A hole in the earth, a hole in your pocket

April 7, 2017
Issue 
The Warkworth mine in the Hunter Vally in NSW.

If we apply for a loan, we are subject to financial interrogation and if it looks like we will not be able to repay it the lender will not take the risk. It is reasonable to assume the same strict conditions apply when mining companies wish to buy or lease our land.

If they cannot afford to obey the mine rehabilitation conditions the government sets, it should not take the risk and allow the mine to operate. Yet with very few mines being rehabilitated and an environmental debt reaching billions of dollars, it is becoming apparent that we are just giving land away to be destroyed, and then footing the bill for its rehabilitiation.

Up to 53% of Australia is covered by mining or exploration licences. To convert an exploration license into a mining license it must meet Major Project approval conditions. Typically these include terms that say they must ensure the protection of the community, protect indigenous artefacts and culturally significant sites, rehabilitate any damaged land, protect endangered species, create environmental havens and regularly report on those processes for monitoring.

However, it has become clear that mining companies are not holding up their end of the bargain. Instead of rehabilitating mine sites, mining companies have found loop-holes to avoid the true cost of rehabilitation.

One strategy is to sell the mine to junior companies before formal closure, when the eventual rehabilitation cost would be known. This strategy was employed by Rio Tinto when it sold the Blair Athol mine for $1 to a junior mining company. The sale coincided with experts estimating the cost of rehabilitation would reach hundreds of millions of dollars. As a former owner, Rio Tinto only had to pay $80 million.

Another strategy is for mining companies to place the mine in a state of “care and maintenance”, a corporate trick that leaves a mine in limbo, as the cost of rehabilitation is not due until the mine formally closes.

Examples litter the countryside. The NSW government ignored the advice of experts at the Department of Planning, which said Whitehaven Coal should rehabilitate its final void to avoid the movement of heavy metals and acid soils. Instead, the public will be left with permanently scarred, toxic land, while Whitehaven Coal executives laugh all the way to the bank. With the land too toxic to farm and clean water sources drained or poisoned, the government will have no choice but to rehabilitate the mine area using tax-payers' money.

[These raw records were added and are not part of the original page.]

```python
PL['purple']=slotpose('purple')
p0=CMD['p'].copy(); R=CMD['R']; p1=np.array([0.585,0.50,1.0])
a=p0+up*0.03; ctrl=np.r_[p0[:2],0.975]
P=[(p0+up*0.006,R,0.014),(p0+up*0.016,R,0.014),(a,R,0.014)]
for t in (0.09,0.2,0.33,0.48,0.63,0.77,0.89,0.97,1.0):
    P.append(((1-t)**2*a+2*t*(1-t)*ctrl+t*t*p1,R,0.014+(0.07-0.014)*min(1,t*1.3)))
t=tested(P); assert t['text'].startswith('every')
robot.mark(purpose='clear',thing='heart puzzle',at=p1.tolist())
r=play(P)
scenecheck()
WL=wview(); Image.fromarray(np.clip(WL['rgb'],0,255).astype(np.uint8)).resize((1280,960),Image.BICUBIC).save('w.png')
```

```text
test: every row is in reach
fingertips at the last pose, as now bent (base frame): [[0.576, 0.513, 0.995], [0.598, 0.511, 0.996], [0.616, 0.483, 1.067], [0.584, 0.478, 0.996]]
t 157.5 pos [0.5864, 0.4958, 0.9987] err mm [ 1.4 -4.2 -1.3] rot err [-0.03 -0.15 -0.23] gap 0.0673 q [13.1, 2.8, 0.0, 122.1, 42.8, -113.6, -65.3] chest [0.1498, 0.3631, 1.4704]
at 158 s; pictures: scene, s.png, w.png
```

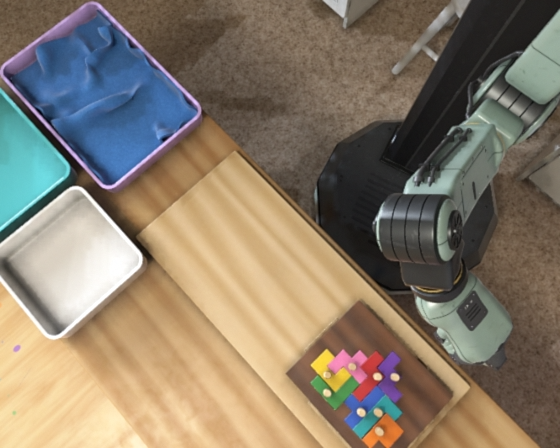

Mining companies are not just costing us endangered ecosystems, they are also ruining the lives of farmers and locals. There are many stories of people’s livelihoods being threatened or destroyed. One example is the farmers from Maules Creek, who are losing their livelihoods due to Whitehaven Coal’s mismanagement of rehabilitation, which allows uncontrolled animal populations to escape the mine site and destroy crops.

The land that mining is destroying is the land that supplies the food and water we need to survive. History has shown that this is not a temporary loss. When a company fails to rehabilitate a mining site, it is poisoning our access to land, food and water for generations to come.

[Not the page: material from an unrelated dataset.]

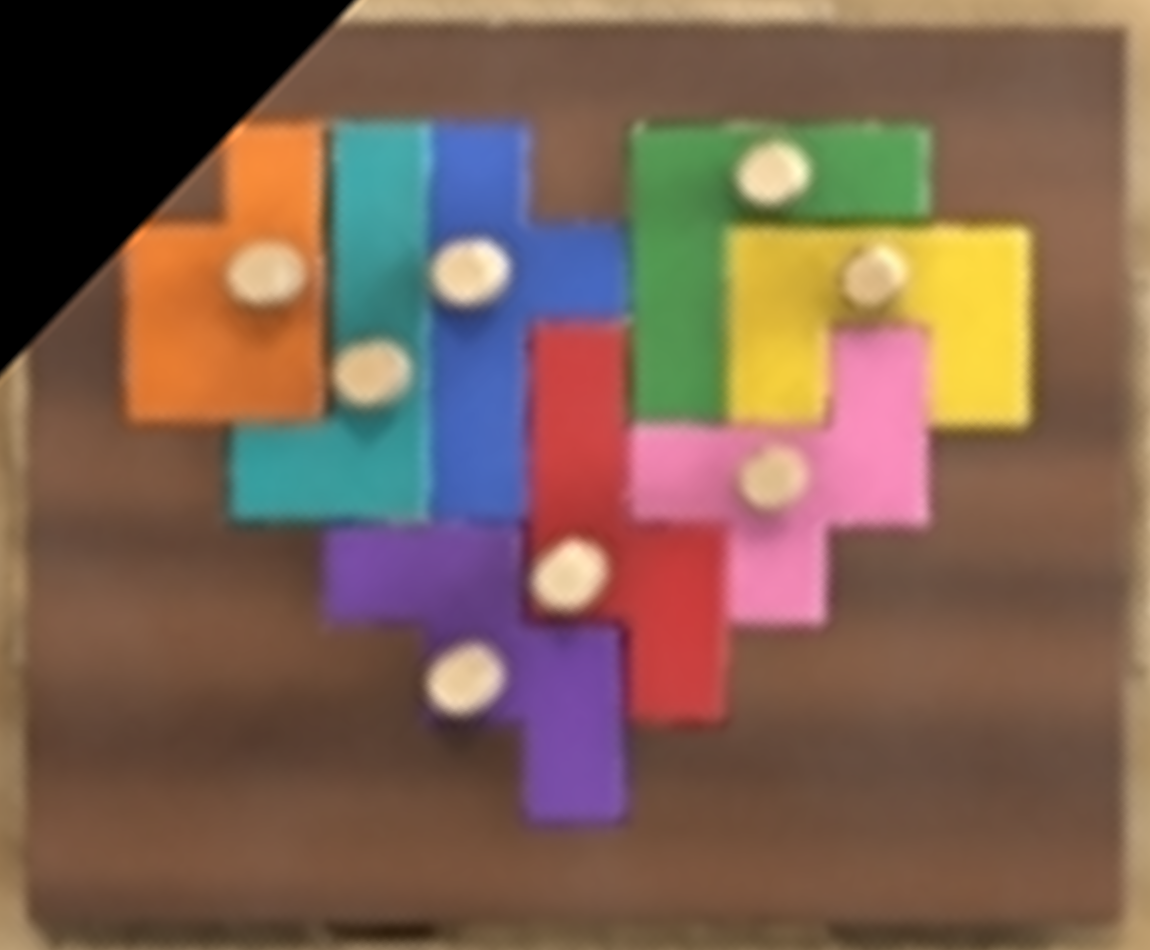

When governments approve mines, a bond is secured to cover the cost of rehabilitation. But this bond often amounts to a fraction of the actual cost of returning the land to its pre-mine state.

A surprisingly common example is Anglo American’s Callide mine security bond of $114 million, about 20 cents for every tonne of coal sold. This was 10 times less than independent estimates for rehabilitation of $2 for every tonne of coal. The government will be forced to pay millions to make up the difference.

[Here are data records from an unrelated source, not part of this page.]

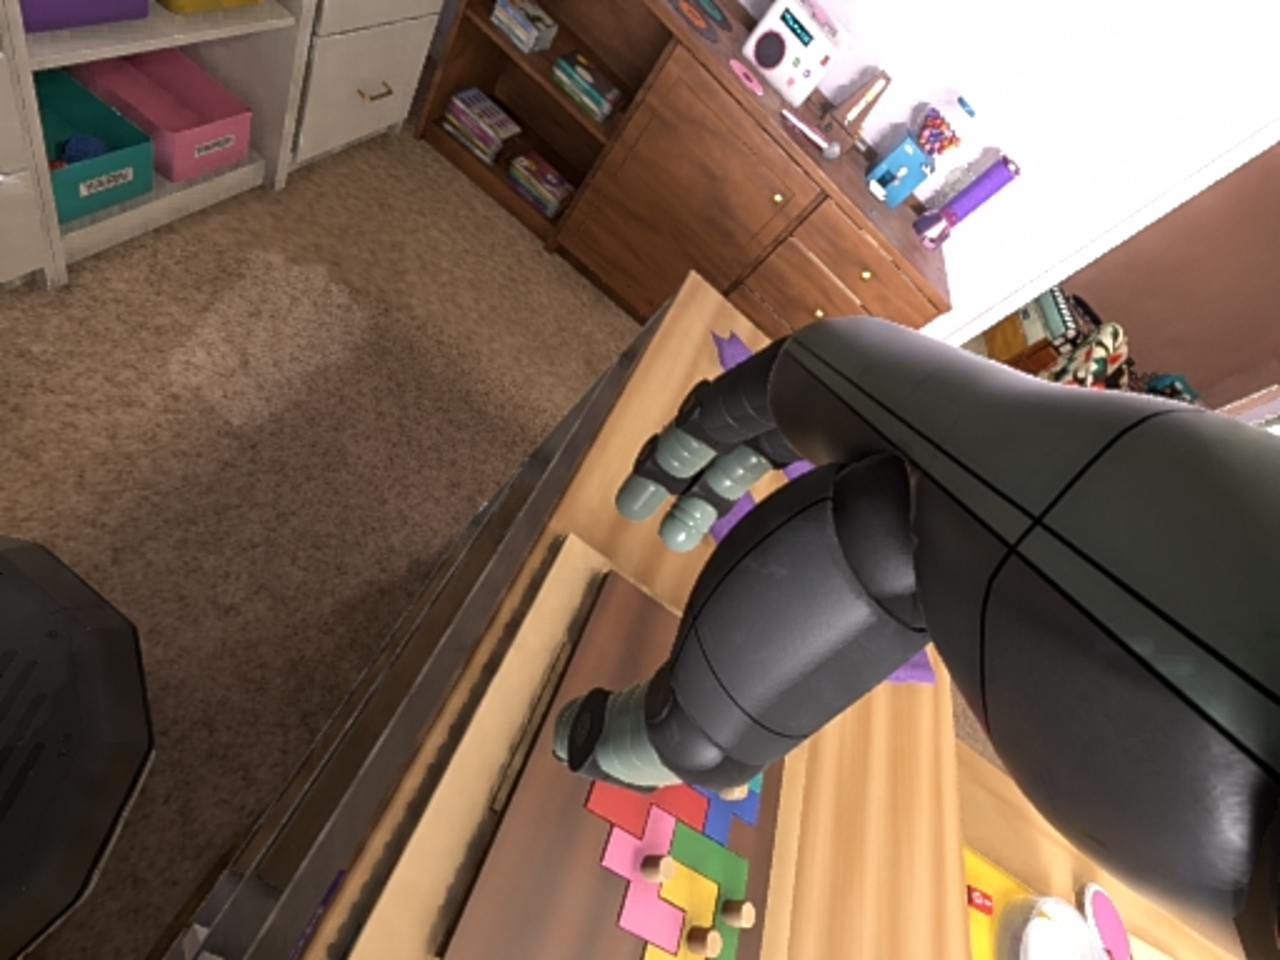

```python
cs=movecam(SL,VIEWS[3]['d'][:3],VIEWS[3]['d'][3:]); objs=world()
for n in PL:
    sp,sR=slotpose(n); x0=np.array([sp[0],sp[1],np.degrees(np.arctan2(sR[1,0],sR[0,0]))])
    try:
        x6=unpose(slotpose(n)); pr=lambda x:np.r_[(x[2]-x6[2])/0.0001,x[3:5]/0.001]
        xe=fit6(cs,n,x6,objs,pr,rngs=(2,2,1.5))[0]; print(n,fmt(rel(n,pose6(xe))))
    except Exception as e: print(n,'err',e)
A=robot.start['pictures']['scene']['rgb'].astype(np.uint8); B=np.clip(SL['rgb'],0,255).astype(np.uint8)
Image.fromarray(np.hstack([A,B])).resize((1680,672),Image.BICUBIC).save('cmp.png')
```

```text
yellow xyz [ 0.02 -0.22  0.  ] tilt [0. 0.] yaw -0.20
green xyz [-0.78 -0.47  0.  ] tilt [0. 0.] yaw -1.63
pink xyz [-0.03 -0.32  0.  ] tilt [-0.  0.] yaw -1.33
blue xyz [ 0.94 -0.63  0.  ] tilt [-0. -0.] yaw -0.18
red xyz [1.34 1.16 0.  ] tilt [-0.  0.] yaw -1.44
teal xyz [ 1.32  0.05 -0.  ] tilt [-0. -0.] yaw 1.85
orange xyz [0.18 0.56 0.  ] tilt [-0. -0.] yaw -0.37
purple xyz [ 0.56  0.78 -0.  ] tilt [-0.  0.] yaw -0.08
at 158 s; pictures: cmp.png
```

Even if we can turn a blind eye to the 50,000 abandoned mines littering our country, soon we will not be able to ignore the impact of the expansion of active mines on the economy. Thanks to unethical and greedy behaviour from the mining companies, Australia now finds itself on the brink of an ecological financial crisis.

The Queensland Auditor-General’s 2014 investigation into these practices resulted in a damning report. If we want continuing access to clean water and to grow our own food, Queensland’s rehabilitation debt of $3.2 billion will have to be paid by future generations of Queenslanders. Unsurprisingly, the NSW Auditor General is now pursuing a similar investigation.

Rather than just wait for an ecological financial crisis, we must urge governments to give out smarter environmental loans. If we must mine our land, we have to hold mining companies accountable. By requiring bonds that reflect the true cost of rehabilitation, we can take a single, simple step toward protecting the land.

[Paris Ericksen is currently working with the Leard Forest Research Node and Wando Conservation who are bringing people of all backgrounds up to the Leard Forest for citizen science projects.]